Former employee here, watching from a safe distance as yet another CRO “explores new opportunities” after barely enough time to find the toilets. It’s hard to shake the feeling the place is a rudderless ship, steered by a private equity firm that’s just waiting for the bottom-line number to hit “cash out and run.”
The go-to-market strategy lurches from idea to idea, the tech stack talks about integration more than it actually does it, and the UK local government customers who built the house are now awkwardly standing on the outside with their noses pressed against the windows.

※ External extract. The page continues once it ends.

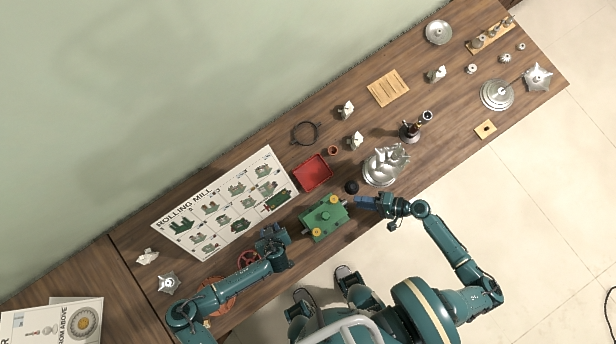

Meanwhile, revenue is busy playing whack‑a‑mole with the ideal customer profile, which seemed to change direction every time another “character‑building” quarter limped over the line.

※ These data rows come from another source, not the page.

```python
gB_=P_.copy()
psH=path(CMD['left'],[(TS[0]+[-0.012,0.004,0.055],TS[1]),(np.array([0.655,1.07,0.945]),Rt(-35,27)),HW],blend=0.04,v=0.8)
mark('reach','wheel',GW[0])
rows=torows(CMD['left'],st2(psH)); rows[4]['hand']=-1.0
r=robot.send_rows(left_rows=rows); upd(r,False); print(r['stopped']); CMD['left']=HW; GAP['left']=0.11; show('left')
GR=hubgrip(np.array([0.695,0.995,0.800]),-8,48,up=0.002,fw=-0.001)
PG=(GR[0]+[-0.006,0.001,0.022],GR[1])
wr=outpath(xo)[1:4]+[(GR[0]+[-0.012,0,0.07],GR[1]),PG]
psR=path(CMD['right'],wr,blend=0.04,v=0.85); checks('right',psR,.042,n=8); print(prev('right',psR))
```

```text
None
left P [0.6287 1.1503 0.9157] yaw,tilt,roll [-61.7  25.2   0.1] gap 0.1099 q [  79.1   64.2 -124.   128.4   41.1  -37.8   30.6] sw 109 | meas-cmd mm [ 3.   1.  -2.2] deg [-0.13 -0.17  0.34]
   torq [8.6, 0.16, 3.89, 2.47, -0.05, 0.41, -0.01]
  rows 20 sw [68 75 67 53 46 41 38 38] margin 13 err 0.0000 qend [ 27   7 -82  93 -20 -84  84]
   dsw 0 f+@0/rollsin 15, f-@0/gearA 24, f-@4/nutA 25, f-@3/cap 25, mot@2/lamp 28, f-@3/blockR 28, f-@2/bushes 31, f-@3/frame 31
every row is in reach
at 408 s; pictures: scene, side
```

Reams of undervalued and unrecognised talent have streamed out the door to competitors or entirely new industries, while others have been gently “helped” to the exit by an HR team with about as much grip on UK and NI employment law as van Gogh had on reality near the end.

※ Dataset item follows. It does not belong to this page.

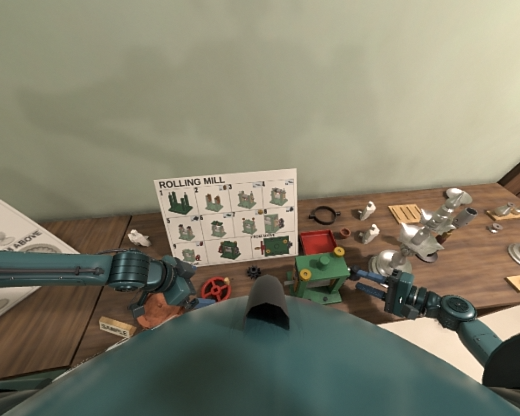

To be fair, there is still some brilliant talent left, but most of them have either quietly checked out while waiting for something better, or are so battered by constant strategy U‑turns they no longer know if they’re coming, going, or being reorged. The place runs exactly the way the PE backers want, so advice feels redundant, but if you need a short-term gig before the next parent company sweeps through to keep the revenue and the brand and “optimise” everything else (a fate the CEO cheerfully bragged about with a previous acquisition in one of the last all‑hands I attended), this could be just the stopgap for you.